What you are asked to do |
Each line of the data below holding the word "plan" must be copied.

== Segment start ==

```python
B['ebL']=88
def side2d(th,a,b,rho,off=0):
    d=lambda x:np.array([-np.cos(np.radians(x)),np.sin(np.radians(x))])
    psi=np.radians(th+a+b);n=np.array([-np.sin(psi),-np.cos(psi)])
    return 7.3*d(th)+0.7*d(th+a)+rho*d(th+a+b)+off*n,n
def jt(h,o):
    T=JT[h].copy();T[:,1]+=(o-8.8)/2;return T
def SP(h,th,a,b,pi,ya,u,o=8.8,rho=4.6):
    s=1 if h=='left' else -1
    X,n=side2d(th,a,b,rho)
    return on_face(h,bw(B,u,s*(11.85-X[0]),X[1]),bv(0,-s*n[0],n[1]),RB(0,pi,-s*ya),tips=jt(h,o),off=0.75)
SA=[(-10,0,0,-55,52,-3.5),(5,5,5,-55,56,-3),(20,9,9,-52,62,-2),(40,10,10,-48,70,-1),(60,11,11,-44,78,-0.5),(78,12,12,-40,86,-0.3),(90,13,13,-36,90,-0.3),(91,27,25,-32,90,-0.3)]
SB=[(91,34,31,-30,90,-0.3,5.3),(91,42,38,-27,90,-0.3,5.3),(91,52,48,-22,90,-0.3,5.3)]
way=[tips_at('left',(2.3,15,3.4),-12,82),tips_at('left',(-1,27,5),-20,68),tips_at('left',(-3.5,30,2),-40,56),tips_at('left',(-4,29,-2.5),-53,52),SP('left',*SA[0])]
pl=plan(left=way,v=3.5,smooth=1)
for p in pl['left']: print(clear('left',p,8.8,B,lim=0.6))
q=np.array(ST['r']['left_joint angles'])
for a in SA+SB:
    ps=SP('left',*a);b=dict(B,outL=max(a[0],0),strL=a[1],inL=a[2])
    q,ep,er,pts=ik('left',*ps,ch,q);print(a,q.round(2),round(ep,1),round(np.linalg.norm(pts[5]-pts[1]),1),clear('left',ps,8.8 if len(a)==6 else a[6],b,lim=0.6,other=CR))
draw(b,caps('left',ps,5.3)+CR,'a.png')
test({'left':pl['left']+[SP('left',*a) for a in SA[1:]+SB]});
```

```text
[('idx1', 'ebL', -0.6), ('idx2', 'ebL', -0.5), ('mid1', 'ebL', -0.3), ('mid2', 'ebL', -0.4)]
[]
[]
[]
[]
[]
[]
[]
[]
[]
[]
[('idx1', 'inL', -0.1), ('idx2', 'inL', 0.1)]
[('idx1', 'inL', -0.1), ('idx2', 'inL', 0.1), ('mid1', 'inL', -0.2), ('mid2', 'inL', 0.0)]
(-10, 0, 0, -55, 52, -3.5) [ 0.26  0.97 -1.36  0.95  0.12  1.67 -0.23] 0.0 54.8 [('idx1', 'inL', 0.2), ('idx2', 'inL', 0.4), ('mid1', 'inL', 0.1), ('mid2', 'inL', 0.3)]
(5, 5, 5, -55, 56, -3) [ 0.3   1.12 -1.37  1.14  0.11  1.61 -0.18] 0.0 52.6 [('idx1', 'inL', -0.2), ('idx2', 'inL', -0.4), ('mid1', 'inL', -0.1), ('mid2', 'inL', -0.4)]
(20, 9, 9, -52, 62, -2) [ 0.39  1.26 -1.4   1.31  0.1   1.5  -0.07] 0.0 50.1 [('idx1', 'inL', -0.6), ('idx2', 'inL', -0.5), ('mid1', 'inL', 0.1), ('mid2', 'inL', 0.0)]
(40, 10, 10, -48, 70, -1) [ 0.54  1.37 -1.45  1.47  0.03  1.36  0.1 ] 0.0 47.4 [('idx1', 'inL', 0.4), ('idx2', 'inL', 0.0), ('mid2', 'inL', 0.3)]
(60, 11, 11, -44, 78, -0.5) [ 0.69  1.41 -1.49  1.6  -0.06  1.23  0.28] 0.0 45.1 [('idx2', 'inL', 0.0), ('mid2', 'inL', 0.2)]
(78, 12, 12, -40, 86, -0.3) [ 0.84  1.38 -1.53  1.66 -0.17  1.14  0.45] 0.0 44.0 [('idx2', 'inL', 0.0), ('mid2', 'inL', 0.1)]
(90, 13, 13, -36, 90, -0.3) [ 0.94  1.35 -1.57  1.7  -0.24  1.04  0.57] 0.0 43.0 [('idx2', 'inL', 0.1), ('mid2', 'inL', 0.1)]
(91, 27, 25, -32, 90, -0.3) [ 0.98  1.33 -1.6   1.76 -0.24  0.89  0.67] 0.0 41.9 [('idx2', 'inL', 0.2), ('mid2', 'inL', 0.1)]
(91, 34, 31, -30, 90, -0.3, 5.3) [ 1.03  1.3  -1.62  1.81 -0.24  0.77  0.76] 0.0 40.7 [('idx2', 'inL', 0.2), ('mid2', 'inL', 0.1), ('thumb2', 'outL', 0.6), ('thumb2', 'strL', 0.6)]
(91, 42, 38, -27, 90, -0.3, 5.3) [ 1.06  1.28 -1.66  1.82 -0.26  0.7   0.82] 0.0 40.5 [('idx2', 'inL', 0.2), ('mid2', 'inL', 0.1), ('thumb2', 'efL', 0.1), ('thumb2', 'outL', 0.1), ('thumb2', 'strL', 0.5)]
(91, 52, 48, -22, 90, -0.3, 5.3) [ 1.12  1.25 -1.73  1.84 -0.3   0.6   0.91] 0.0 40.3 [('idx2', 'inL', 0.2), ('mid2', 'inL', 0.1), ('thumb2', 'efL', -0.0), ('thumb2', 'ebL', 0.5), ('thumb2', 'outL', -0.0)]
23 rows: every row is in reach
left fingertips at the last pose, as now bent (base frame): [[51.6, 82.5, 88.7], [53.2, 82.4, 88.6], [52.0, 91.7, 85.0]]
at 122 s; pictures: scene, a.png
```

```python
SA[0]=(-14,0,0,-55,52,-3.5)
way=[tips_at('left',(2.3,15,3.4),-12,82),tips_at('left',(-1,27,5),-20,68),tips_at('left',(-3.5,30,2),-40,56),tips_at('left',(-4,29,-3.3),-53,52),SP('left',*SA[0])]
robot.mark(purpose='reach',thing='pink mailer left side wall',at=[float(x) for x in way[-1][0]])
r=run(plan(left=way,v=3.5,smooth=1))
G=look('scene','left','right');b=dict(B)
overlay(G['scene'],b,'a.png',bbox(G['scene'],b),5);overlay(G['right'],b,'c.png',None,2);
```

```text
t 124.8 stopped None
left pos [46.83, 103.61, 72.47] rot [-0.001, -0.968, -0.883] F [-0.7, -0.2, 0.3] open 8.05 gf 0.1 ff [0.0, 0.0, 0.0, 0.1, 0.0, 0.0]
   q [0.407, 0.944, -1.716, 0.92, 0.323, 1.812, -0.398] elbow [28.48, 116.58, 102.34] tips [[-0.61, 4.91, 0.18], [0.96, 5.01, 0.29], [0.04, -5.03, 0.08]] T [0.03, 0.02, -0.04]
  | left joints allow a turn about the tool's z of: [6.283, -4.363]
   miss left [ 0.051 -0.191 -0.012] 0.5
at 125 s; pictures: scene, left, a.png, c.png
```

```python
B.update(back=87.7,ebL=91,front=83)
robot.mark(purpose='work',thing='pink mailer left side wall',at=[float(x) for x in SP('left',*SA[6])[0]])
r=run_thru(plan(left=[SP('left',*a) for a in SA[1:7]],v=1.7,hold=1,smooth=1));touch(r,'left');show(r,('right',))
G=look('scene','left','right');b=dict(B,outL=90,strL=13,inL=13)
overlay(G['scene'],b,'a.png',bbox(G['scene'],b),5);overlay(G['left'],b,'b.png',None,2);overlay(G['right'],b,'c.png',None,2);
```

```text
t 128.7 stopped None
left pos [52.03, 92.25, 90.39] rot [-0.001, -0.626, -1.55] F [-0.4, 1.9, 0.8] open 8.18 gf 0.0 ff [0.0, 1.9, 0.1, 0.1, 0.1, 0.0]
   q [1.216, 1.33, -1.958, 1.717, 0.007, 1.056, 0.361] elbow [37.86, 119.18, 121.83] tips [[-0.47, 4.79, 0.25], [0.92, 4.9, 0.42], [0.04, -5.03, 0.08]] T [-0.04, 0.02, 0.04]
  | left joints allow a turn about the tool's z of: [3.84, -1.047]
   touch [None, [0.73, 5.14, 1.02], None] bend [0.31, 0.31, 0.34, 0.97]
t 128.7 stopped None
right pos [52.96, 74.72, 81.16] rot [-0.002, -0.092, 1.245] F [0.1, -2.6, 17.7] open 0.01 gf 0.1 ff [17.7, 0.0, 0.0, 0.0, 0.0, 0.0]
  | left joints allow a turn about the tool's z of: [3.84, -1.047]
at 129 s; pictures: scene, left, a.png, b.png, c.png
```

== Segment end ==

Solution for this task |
pl=plan(left=way,v=3.5,smooth=1)
r=run(plan(left=way,v=3.5,smooth=1))
r=run_thru(plan(left=[SP('left',*a) for a in SA[1:7]],v=1.7,hold=1,smooth=1));touch(r,'left');show(r,('right',))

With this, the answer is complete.